KUWAIT: Over 3000 workers from different oil companies gathered at the Oil and Petrochemical Industries Workers Confederation building yesterday to protest against the proposed decisions to remove some of their benefits. The President of the Oil and Petrochemical Industries Workers Confederation Seif Al-Qahtani said that all the unions and workers are united – as they reject any form of cuts. “We’re not creating problems; we are just defending our rights,” he said.
“Oil labor unions have the same demands. We are against the Strategic Alternative which is – death to the oil sector. Also we are also against privatizing the oil sector which will put us under the power of private sector and the businessmen,” he added. Salah Al-Marzouq, Chairman of the KOC Labor Union said that the oil crisis is caused by wrong policies and bad management. “The salaries of the oil sector employees is already included in the cost of oil barrel – and is not included in the fifth section of the national budget (salaries) – so it’s not part of the budget” he stressed.

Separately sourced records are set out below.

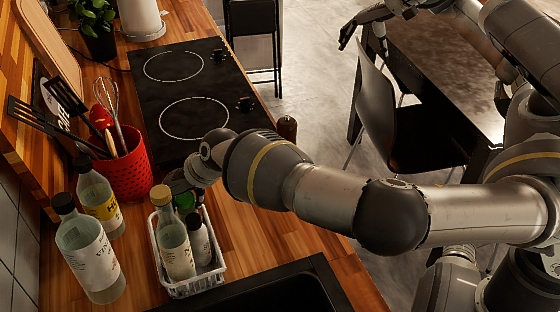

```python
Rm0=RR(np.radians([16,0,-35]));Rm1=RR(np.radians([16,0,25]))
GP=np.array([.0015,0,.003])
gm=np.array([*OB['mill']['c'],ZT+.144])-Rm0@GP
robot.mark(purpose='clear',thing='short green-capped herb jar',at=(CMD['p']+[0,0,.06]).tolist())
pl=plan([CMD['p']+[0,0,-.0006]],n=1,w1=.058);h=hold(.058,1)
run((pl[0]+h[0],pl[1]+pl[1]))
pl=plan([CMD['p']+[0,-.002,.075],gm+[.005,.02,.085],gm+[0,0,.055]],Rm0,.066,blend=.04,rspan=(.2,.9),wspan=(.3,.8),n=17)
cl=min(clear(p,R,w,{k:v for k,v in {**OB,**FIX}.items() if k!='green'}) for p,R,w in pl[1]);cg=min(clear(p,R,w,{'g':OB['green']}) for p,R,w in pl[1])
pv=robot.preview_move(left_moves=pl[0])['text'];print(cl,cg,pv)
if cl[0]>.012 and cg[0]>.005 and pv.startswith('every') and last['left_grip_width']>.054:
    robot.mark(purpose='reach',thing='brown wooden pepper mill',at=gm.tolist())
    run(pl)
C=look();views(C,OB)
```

“If the minister and chairman of KOC continue to issue abusive decisions aiming to let the Kuwaiti employees leave the oil sector or violate their rights, we will continue to protest,” Al marzouq added. Mohammed Al-Hajiri, President of the Labor Union of Kuwait Petroleum Company noted that the salaries of the oil sector employees do not cost the government even 1 KD. Some of the MPs who attended the protest rally threaten to grill the Oil Minister if these decisions were taken. The MPs include; Abdullah Al Tamimi, Mohammed Tana, Khalid Al Tahous and Madhi Al Hajri.
Responding to recent inquiries about offering some oil facilities for ‘privatization’ through PPP (Public Private Partnership), Deputy PM, Finance Minister and Acting Oil Minister Anas Al-Saleh said that Kuwait’s development plan has adopted economic reforms based on PPP principles – creating real chances of partnership with the private sector.